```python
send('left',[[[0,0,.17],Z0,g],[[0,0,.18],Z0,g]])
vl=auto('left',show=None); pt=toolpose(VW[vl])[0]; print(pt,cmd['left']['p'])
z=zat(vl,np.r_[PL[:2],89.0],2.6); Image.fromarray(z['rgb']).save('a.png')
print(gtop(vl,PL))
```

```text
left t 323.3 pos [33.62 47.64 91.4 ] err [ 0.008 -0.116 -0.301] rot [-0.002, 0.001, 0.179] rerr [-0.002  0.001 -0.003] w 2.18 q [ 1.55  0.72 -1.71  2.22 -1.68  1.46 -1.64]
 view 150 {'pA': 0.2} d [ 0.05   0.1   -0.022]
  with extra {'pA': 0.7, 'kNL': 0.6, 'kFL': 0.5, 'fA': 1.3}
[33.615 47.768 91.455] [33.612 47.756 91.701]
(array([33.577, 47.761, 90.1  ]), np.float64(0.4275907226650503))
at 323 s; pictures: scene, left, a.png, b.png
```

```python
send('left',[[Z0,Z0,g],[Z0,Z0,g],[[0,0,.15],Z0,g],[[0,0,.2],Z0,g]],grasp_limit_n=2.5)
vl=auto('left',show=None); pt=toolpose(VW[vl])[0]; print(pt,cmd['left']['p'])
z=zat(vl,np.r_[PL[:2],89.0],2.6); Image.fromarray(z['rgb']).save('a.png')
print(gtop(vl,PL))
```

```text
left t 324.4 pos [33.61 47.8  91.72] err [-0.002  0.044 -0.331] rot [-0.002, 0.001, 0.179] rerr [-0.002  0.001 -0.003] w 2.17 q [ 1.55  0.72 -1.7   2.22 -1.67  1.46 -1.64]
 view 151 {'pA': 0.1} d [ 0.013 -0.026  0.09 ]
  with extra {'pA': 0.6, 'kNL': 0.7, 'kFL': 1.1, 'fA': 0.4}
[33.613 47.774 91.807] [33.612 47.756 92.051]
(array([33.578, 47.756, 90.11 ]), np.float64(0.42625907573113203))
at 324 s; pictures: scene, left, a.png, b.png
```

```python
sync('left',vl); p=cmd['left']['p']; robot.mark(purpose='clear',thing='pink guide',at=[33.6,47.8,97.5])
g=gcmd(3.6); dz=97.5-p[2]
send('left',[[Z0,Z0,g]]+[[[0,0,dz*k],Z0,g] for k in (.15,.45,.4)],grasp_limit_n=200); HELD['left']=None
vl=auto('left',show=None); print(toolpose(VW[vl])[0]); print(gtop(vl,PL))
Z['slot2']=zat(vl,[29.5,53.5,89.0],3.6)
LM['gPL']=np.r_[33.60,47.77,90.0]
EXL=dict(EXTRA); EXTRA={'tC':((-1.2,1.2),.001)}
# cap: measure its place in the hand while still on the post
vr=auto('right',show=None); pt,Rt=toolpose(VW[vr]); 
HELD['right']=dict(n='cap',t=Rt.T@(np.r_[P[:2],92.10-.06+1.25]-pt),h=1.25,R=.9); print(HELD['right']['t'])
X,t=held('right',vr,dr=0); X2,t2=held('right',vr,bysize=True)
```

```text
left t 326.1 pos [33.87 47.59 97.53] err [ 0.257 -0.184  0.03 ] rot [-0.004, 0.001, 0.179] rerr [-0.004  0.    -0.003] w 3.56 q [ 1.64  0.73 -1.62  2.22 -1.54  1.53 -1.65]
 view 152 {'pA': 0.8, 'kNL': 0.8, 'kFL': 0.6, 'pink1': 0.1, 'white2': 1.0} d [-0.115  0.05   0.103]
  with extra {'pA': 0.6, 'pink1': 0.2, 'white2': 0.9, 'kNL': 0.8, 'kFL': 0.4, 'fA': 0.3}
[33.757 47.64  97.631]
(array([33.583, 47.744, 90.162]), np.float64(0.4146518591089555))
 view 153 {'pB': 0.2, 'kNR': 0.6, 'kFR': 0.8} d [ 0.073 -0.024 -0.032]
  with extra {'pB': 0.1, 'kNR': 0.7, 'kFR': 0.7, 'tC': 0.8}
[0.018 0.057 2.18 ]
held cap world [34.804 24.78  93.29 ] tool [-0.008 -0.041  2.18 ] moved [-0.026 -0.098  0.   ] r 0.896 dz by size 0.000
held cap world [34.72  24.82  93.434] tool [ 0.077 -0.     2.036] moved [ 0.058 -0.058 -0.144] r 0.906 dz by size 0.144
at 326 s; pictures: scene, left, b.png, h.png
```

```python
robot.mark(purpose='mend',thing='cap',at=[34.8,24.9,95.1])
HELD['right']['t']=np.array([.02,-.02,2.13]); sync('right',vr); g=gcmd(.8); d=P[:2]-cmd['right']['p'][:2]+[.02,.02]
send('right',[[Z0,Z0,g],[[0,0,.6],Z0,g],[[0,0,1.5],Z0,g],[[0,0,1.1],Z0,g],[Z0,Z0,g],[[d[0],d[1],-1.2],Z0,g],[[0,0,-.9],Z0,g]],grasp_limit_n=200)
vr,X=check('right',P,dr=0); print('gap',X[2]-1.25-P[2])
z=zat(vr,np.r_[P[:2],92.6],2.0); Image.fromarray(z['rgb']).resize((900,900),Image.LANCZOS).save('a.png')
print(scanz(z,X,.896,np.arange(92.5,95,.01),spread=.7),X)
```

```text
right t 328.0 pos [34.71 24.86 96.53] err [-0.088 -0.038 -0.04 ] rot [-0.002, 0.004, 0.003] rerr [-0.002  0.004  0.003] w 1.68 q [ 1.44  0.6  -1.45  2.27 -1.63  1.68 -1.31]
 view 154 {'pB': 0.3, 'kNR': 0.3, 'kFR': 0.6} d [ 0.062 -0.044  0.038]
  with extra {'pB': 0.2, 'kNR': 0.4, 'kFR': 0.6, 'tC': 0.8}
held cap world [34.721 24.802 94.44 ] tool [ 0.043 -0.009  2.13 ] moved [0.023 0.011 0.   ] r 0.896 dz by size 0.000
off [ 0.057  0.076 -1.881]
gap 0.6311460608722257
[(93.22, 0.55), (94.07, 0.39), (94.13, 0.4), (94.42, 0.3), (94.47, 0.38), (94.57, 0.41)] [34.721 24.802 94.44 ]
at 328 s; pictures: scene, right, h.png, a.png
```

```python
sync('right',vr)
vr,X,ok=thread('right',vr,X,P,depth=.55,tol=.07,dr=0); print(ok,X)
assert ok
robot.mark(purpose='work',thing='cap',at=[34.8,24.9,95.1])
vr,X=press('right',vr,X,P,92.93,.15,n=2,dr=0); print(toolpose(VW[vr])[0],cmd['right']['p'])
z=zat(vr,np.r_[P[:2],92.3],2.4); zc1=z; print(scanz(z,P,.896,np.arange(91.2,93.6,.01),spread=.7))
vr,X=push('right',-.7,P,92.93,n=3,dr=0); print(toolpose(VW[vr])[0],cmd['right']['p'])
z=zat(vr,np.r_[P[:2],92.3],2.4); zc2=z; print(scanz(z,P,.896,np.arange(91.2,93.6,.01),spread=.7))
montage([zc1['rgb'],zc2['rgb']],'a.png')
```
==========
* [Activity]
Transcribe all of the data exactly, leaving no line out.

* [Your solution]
```python
send('left',[[[0,0,.17],Z0,g],[[0,0,.18],Z0,g]])
vl=auto('left',show=None); pt=toolpose(VW[vl])[0]; print(pt,cmd['left']['p'])
z=zat(vl,np.r_[PL[:2],89.0],2.6); Image.fromarray(z['rgb']).save('a.png')
print(gtop(vl,PL))
```

```text
left t 323.3 pos [33.62 47.64 91.4 ] err [ 0.008 -0.116 -0.301] rot [-0.002, 0.001, 0.179] rerr [-0.002  0.001 -0.003] w 2.18 q [ 1.55  0.72 -1.71  2.22 -1.68  1.46 -1.64]
 view 150 {'pA': 0.2} d [ 0.05   0.1   -0.022]
  with extra {'pA': 0.7, 'kNL': 0.6, 'kFL': 0.5, 'fA': 1.3}
[33.615 47.768 91.455] [33.612 47.756 91.701]
(array([33.577, 47.761, 90.1  ]), np.float64(0.4275907226650503))
at 323 s; pictures: scene, left, a.png, b.png
```

```python
send('left',[[Z0,Z0,g],[Z0,Z0,g],[[0,0,.15],Z0,g],[[0,0,.2],Z0,g]],grasp_limit_n=2.5)
vl=auto('left',show=None); pt=toolpose(VW[vl])[0]; print(pt,cmd['left']['p'])
z=zat(vl,np.r_[PL[:2],89.0],2.6); Image.fromarray(z['rgb']).save('a.png')
print(gtop(vl,PL))
```

```text
left t 324.4 pos [33.61 47.8  91.72] err [-0.002  0.044 -0.331] rot [-0.002, 0.001, 0.179] rerr [-0.002  0.001 -0.003] w 2.17 q [ 1.55  0.72 -1.7   2.22 -1.67  1.46 -1.64]
 view 151 {'pA': 0.1} d [ 0.013 -0.026  0.09 ]
  with extra {'pA': 0.6, 'kNL': 0.7, 'kFL': 1.1, 'fA': 0.4}
[33.613 47.774 91.807] [33.612 47.756 92.051]
(array([33.578, 47.756, 90.11 ]), np.float64(0.42625907573113203))
at 324 s; pictures: scene, left, a.png, b.png
```

```python
sync('left',vl); p=cmd['left']['p']; robot.mark(purpose='clear',thing='pink guide',at=[33.6,47.8,97.5])
g=gcmd(3.6); dz=97.5-p[2]
send('left',[[Z0,Z0,g]]+[[[0,0,dz*k],Z0,g] for k in (.15,.45,.4)],grasp_limit_n=200); HELD['left']=None
vl=auto('left',show=None); print(toolpose(VW[vl])[0]); print(gtop(vl,PL))
Z['slot2']=zat(vl,[29.5,53.5,89.0],3.6)
LM['gPL']=np.r_[33.60,47.77,90.0]
EXL=dict(EXTRA); EXTRA={'tC':((-1.2,1.2),.001)}
# cap: measure its place in the hand while still on the post
vr=auto('right',show=None); pt,Rt=toolpose(VW[vr]); 
HELD['right']=dict(n='cap',t=Rt.T@(np.r_[P[:2],92.10-.06+1.25]-pt),h=1.25,R=.9); print(HELD['right']['t'])
X,t=held('right',vr,dr=0); X2,t2=held('right',vr,bysize=True)
```

```text
left t 326.1 pos [33.87 47.59 97.53] err [ 0.257 -0.184  0.03 ] rot [-0.004, 0.001, 0.179] rerr [-0.004  0.    -0.003] w 3.56 q [ 1.64  0.73 -1.62  2.22 -1.54  1.53 -1.65]
 view 152 {'pA': 0.8, 'kNL': 0.8, 'kFL': 0.6, 'pink1': 0.1, 'white2': 1.0} d [-0.115  0.05   0.103]
  with extra {'pA': 0.6, 'pink1': 0.2, 'white2': 0.9, 'kNL': 0.8, 'kFL': 0.4, 'fA': 0.3}
[33.757 47.64  97.631]
(array([33.583, 47.744, 90.162]), np.float64(0.4146518591089555))
 view 153 {'pB': 0.2, 'kNR': 0.6, 'kFR': 0.8} d [ 0.073 -0.024 -0.032]
  with extra {'pB': 0.1, 'kNR': 0.7, 'kFR': 0.7, 'tC': 0.8}
[0.018 0.057 2.18 ]
held cap world [34.804 24.78  93.29 ] tool [-0.008 -0.041  2.18 ] moved [-0.026 -0.098  0.   ] r 0.896 dz by size 0.000
held cap world [34.72  24.82  93.434] tool [ 0.077 -0.     2.036] moved [ 0.058 -0.058 -0.144] r 0.906 dz by size 0.144
at 326 s; pictures: scene, left, b.png, h.png
```

```python
robot.mark(purpose='mend',thing='cap',at=[34.8,24.9,95.1])
HELD['right']['t']=np.array([.02,-.02,2.13]); sync('right',vr); g=gcmd(.8); d=P[:2]-cmd['right']['p'][:2]+[.02,.02]
send('right',[[Z0,Z0,g],[[0,0,.6],Z0,g],[[0,0,1.5],Z0,g],[[0,0,1.1],Z0,g],[Z0,Z0,g],[[d[0],d[1],-1.2],Z0,g],[[0,0,-.9],Z0,g]],grasp_limit_n=200)
vr,X=check('right',P,dr=0); print('gap',X[2]-1.25-P[2])
z=zat(vr,np.r_[P[:2],92.6],2.0); Image.fromarray(z['rgb']).resize((900,900),Image.LANCZOS).save('a.png')
print(scanz(z,X,.896,np.arange(92.5,95,.01),spread=.7),X)
```

```text
right t 328.0 pos [34.71 24.86 96.53] err [-0.088 -0.038 -0.04 ] rot [-0.002, 0.004, 0.003] rerr [-0.002  0.004  0.003] w 1.68 q [ 1.44  0.6  -1.45  2.27 -1.63  1.68 -1.31]
 view 154 {'pB': 0.3, 'kNR': 0.3, 'kFR': 0.6} d [ 0.062 -0.044  0.038]
  with extra {'pB': 0.2, 'kNR': 0.4, 'kFR': 0.6, 'tC': 0.8}
held cap world [34.721 24.802 94.44 ] tool [ 0.043 -0.009  2.13 ] moved [0.023 0.011 0.   ] r 0.896 dz by size 0.000
off [ 0.057  0.076 -1.881]
gap 0.6311460608722257
[(93.22, 0.55), (94.07, 0.39), (94.13, 0.4), (94.42, 0.3), (94.47, 0.38), (94.57, 0.41)] [34.721 24.802 94.44 ]
at 328 s; pictures: scene, right, h.png, a.png
```

```python
sync('right',vr)
vr,X,ok=thread('right',vr,X,P,depth=.55,tol=.07,dr=0); print(ok,X)
assert ok
robot.mark(purpose='work',thing='cap',at=[34.8,24.9,95.1])
vr,X=press('right',vr,X,P,92.93,.15,n=2,dr=0); print(toolpose(VW[vr])[0],cmd['right']['p'])
z=zat(vr,np.r_[P[:2],92.3],2.4); zc1=z; print(scanz(z,P,.896,np.arange(91.2,93.6,.01),spread=.7))
vr,X=push('right',-.7,P,92.93,n=3,dr=0); print(toolpose(VW[vr])[0],cmd['right']['p'])
z=zat(vr,np.r_[P[:2],92.3],2.4); zc2=z; print(scanz(z,P,.896,np.arange(91.2,93.6,.01),spread=.7))
montage([zc1['rgb'],zc2['rgb']],'a.png')
```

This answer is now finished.